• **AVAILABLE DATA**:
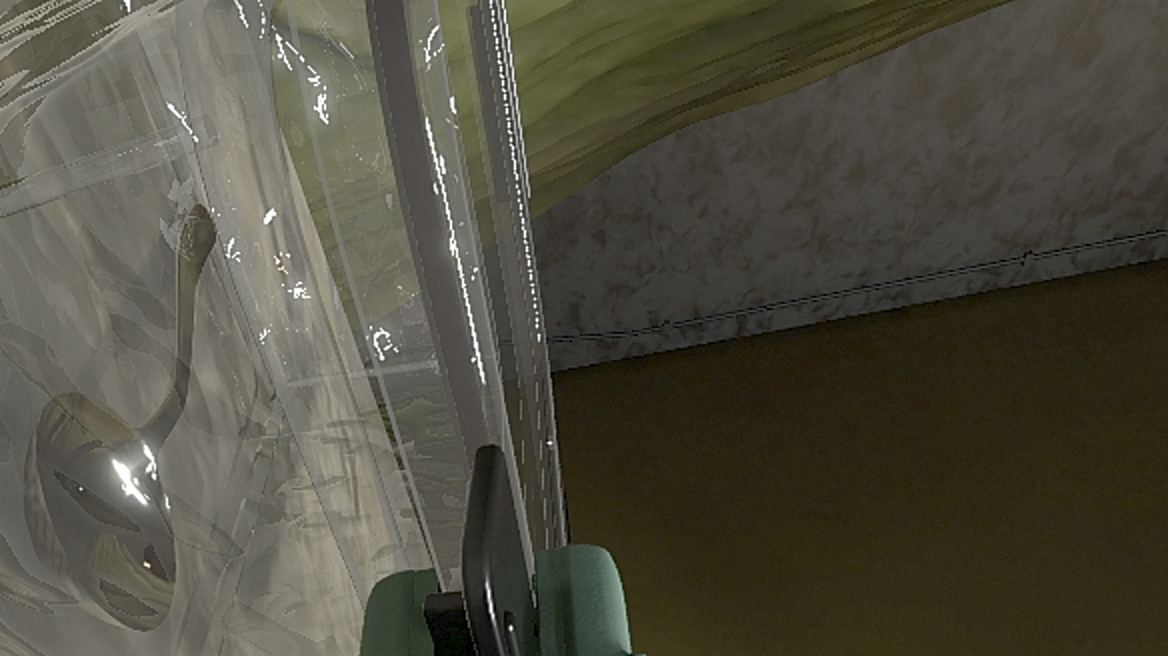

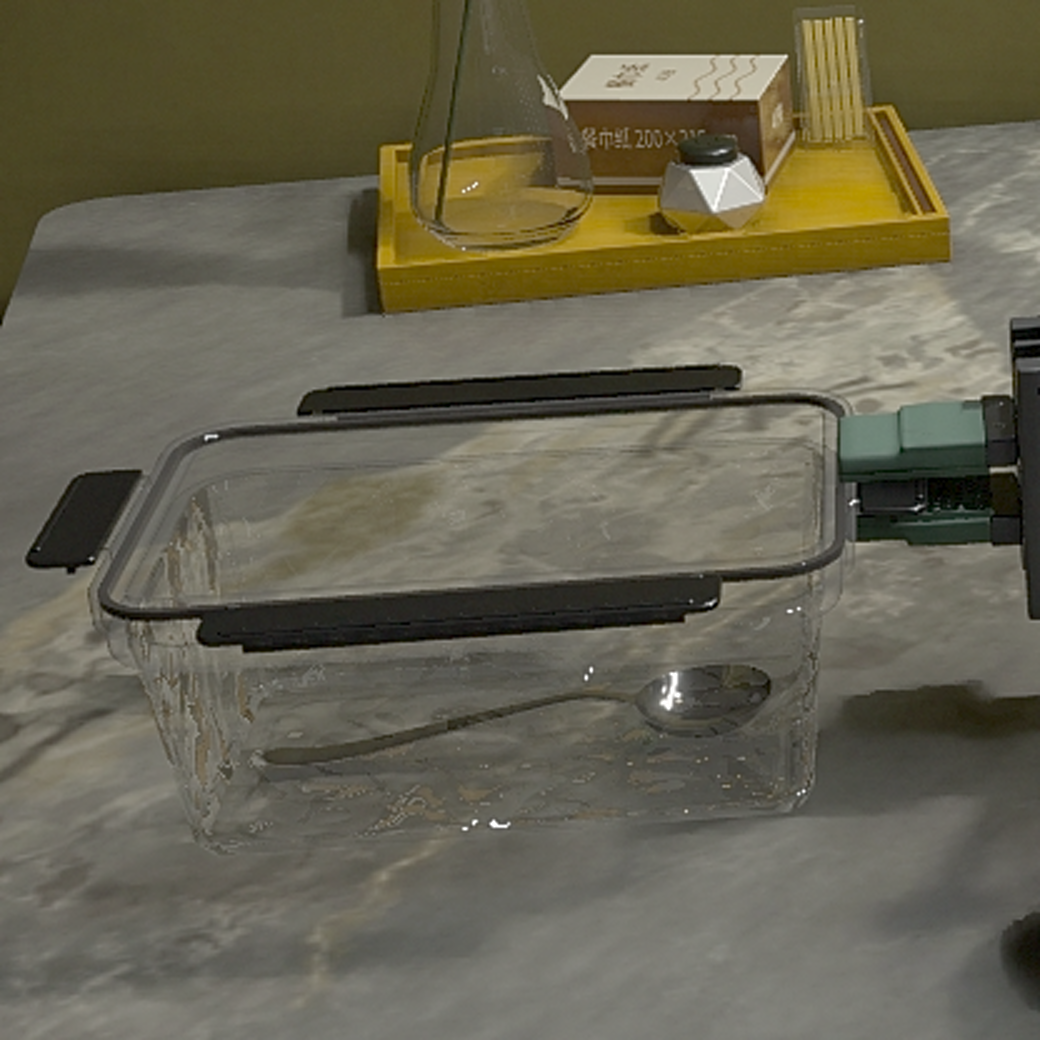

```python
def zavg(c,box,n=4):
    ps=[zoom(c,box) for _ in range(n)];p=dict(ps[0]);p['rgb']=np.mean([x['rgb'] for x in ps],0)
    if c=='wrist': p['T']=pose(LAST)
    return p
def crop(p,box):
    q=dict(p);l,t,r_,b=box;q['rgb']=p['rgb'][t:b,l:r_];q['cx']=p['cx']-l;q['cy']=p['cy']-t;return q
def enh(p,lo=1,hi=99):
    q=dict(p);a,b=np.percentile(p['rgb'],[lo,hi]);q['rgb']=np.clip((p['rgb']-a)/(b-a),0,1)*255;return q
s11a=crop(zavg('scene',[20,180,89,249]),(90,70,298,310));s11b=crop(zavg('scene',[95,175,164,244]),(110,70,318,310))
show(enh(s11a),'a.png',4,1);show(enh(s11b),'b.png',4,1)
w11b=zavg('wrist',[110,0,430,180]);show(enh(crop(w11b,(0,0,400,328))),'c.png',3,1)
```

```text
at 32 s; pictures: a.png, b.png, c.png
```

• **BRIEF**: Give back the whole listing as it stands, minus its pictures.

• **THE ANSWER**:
```python
def zavg(c,box,n=4):
    ps=[zoom(c,box) for _ in range(n)];p=dict(ps[0]);p['rgb']=np.mean([x['rgb'] for x in ps],0)
    if c=='wrist': p['T']=pose(LAST)
    return p
def crop(p,box):
    q=dict(p);l,t,r_,b=box;q['rgb']=p['rgb'][t:b,l:r_];q['cx']=p['cx']-l;q['cy']=p['cy']-t;return q
def enh(p,lo=1,hi=99):
    q=dict(p);a,b=np.percentile(p['rgb'],[lo,hi]);q['rgb']=np.clip((p['rgb']-a)/(b-a),0,1)*255;return q
s11a=crop(zavg('scene',[20,180,89,249]),(90,70,298,310));s11b=crop(zavg('scene',[95,175,164,244]),(110,70,318,310))
show(enh(s11a),'a.png',4,1);show(enh(s11b),'b.png',4,1)
w11b=zavg('wrist',[110,0,430,180]);show(enh(crop(w11b,(0,0,400,328))),'c.png',3,1)
```

```text
at 32 s; pictures: a.png, b.png, c.png
```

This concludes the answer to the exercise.